To help answer their questions, the LSU AgCenter is sponsoring a drill seeding management meeting from 1 p.m. until 4:30 p.m. Nov. 15 at the Acadia Parish Extension Center in Crowley.
Most rice farmers in southwestern Louisiana, the state's major rice-growing area, sow their seed by airplane into flooded fields. "Water seeding," as it is known in south Louisiana, helps suppress growth of red rice, a close relative of cultivated rice.
A new line of rice seed, Clearfield, which is tolerant of the herbicide Newpath and was available to farmers for the first time in 2002, promises to give farmers an alternative. (Note: Newpath cannot be used with other rice varieties because it will kill them as well as the red rice weed.)
Using Clearfield frees rice farmers from having to water seed. In fact, the label requires drill seeding, which is a more precise way of planting because it's done on the ground with a tractor.
Less than 10 percent of the rice acreage in South Louisiana this year was planted in Clearfield, said Johnny Saichuk, LSU AgCenter rice specialist, one of the speakers and the chief organizer of the Nov. 15 meeting. Most farmers who used it were pleased with Clearfield and the drill-seeding system, Saichuk said.

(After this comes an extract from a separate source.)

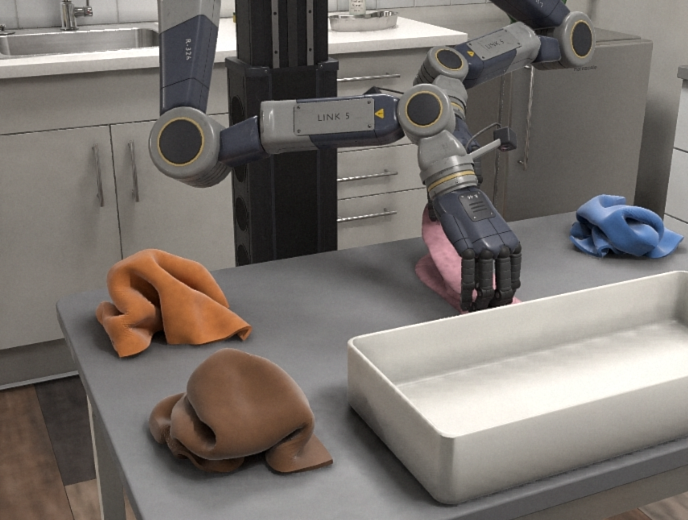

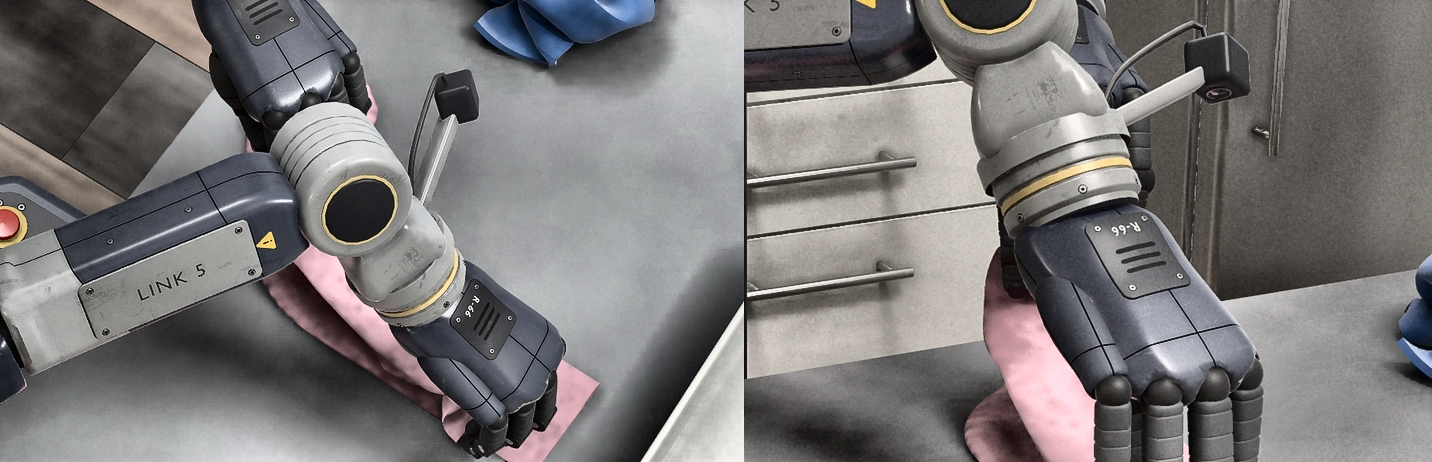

Drill seeding offers many advantages over water seeding.
"It's a little cheaper," said Eric Webster, LSU AgCenter weed scientist and another speaker at the Nov. 15 session. "You don't need as much seed, and you get a more uniform, consistent stand."

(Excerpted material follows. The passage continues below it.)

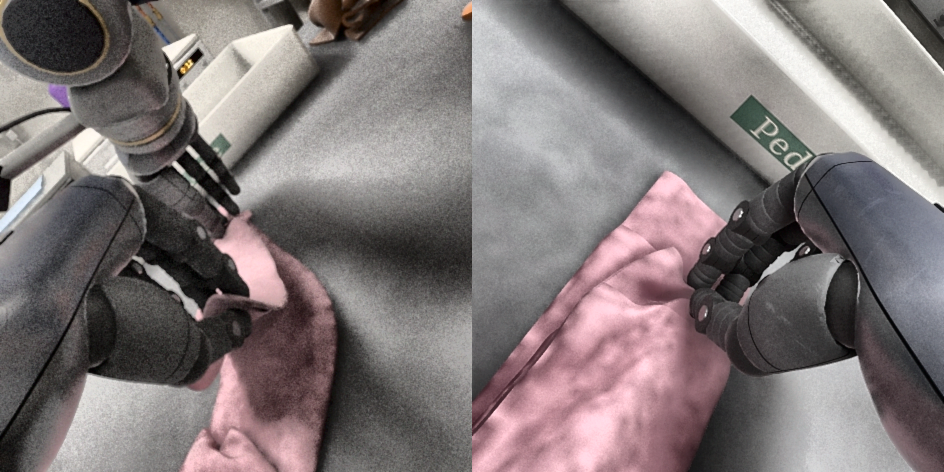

Saichuk said the recommendation is to use 75-100 pounds of seed per acre for drill seeding, which is quite a bit less than the 100-150 pounds of seed per acre required for water seeding.
Drill seeding also offers more herbicide options.
"There are a wider variety of available herbicides to use in a drill-seeded system than in a water-seeded system," Saichuk said. "This way the farmer can choose the best herbicide for specific weed problems."
For example, there are inexpensive herbicides that can be used in drill-seeded systems to control sprangletop, which is a weed that has gotten out of hand in South Louisiana's water-seeded systems, Webster said.
Drill seeding also helps with control of the No. 1 insect problem in South Louisiana rice - the rice water weevil.
"You can delay flooding when you drill seed," Saichuk said. "This keeps the weevils from multiplying."
Mike Stout, LSU AgCenter entomologist, will be featured on the program talking about insect management in drill-seeded rice.
Because flooding can be delayed, drill seeding uses less water than water seeding. Once the field has been drill seeded, it must be flushed with water to help the plants get started, but the fields don't have to be flooded until the plants are growing.
Saichuk said one farmer had to flush his drill-seeded field three times but still used less water on that field than a nearby field he had water seeded.
One disadvantage of drill seeding is that it's slower than water seeding. Another is that it can't be done in wet conditions.
"If this wet weather continues into spring, we won't be able to drill seed," Saichuk said.
There is only a narrow window when rice can be planted for optimum yields. In southern Louisiana, it's March 15 through April 20, and in northern Louisiana, it's April 5 through May 10.
Most rice in Louisiana's other rice-growing area in the northeastern part of the state is either drill seeded or dry seeded, which means the seed is broadcast over a field and then covered with soil.
"That region of the state doesn't have as significant a problem with red rice," Saichuk said.
Other topics and speakers on the program include economic comparison of drill and water seeding by Mike Salassi, LSU AgCenter economist; fertilization practices, Pat Bollich, LSU AgCenter agronomist; new varieties, Steve Linscombe, LSU AgCenter rice breeder; and drill seeder basics featuring Cody Dicken, a crop systems specialist with John Deere out of Dallas, Texas.